This was the first year I lived on campus and it was nothing like I had expected. I completed my two-year degree in one year at my local community college, FingerLakes Community College (Go Lakers!) commuting the five minutes from home. A couple times I had gone over to the suites to bake cakes for CAB or to walk with someone while they grabbed their phone chargers or switch notebooks and boy their suites seemed wicked cool. There were four rooms, two bathrooms, one (maybe two) hall closets, a small kitchen and a living room. Coming from high school and living at home I thought it was the neatest thing I had ever seen. Four girls got their own apartments and could do whatever they wanted WITH THEIR OWN KITCHENS!!!
During my time at FLCC I also had a friend who lived in an apartment about fifteen minutes away with two of her friends. We hung out there once a week and that's when I started thinking about living together with my best friends by ourselves. At this point, I wasn't aware I was going to be finished within the year and it was just daydreams.
And then came my time to live away from home. I transferred into Nazareth College with junior status and into my first single. I share a bathroom with a total sweetheart that attaches our rooms in a lonely hallway with four rooms (including ours). I packed all my things in the car (with lots of help from my mom) and we were off. Several current students of Nazareth College were ready to help us unload and move everything into my room. Lo and behold, my room was not on any of the posted floor plans. What? Luckily there was a student who knew the building pretty well and brought us to a secluded hallway right across the kitchen. The hallway consists of all singles (for non-freshman) each with its own bathroom.
I have several siblings and two dogs at home so I'm used to a fair amount of commotion. However, there was no commotion at all in my hallway. It's isolated from the rest of the building and very few people know of its existence. I was going crazy. Sure I had a fun and decorated room, but there were no people. Not at all what I expected for dorm living.

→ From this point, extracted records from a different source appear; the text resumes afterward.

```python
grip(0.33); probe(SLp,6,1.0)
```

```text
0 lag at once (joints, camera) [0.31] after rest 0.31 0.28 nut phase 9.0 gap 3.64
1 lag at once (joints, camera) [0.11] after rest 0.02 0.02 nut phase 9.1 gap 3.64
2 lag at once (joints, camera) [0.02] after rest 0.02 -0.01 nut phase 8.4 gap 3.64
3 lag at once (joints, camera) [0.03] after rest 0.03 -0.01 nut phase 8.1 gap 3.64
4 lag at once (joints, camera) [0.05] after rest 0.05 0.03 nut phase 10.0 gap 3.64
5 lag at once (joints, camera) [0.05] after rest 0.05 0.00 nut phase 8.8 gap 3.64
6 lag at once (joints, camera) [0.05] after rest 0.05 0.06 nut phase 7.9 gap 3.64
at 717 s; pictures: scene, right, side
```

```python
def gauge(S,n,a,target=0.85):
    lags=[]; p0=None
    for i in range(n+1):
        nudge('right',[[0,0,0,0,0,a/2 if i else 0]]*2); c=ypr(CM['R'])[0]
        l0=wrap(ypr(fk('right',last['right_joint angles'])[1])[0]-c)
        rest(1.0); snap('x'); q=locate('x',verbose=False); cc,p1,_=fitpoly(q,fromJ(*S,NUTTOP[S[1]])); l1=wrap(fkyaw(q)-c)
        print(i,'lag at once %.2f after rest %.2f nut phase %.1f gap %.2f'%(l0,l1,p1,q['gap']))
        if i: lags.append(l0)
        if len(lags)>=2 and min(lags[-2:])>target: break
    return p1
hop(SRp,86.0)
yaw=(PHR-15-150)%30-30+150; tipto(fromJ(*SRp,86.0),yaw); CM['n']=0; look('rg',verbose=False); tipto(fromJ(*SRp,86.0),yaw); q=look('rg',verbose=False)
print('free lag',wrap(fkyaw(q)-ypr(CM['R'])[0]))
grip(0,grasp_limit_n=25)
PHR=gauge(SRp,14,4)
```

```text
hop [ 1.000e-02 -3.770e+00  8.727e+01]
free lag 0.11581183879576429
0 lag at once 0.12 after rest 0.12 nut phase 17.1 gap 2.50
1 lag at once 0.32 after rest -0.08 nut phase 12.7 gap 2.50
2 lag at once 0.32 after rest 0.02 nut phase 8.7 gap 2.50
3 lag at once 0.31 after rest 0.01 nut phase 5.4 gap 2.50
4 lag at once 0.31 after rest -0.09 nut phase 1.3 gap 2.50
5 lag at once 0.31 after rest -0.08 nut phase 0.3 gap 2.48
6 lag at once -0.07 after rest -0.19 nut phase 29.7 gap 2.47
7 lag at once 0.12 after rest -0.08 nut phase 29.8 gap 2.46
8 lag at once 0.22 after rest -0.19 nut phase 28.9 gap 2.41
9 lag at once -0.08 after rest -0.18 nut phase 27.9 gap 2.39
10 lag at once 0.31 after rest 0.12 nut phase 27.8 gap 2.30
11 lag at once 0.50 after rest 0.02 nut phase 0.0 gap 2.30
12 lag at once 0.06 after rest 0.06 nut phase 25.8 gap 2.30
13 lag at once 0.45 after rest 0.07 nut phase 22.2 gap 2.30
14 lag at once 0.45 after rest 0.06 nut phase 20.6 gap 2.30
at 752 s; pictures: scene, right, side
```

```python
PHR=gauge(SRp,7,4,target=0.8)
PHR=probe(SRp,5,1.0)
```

Despite the absolute silence of the hall, I did my best to lighten it up with music, movies and flute practicing. I was somewhat successful but still missed human interaction and started to go out of my mind. That first semester was difficult. Then I realized what a blessing it was to have a quiet area to sleep, study and live in because those are rare to find on a college campus.
I'm leaving my room for good later this week to go home for summer break and as I am slowly sending my items home, I am realizing just how much I'm going to miss my exceedingly warm hallway (in which I often refer to as a sauna), my sweet sweet hallmates (a swimmer who I draw Pokémon on his whiteboard, my suitemate that has had several serious health complications, and the various hallmates who rotated in and out of the fourth room), and a place where I can call all mine.
Goodbye Kearney 175. It's been real.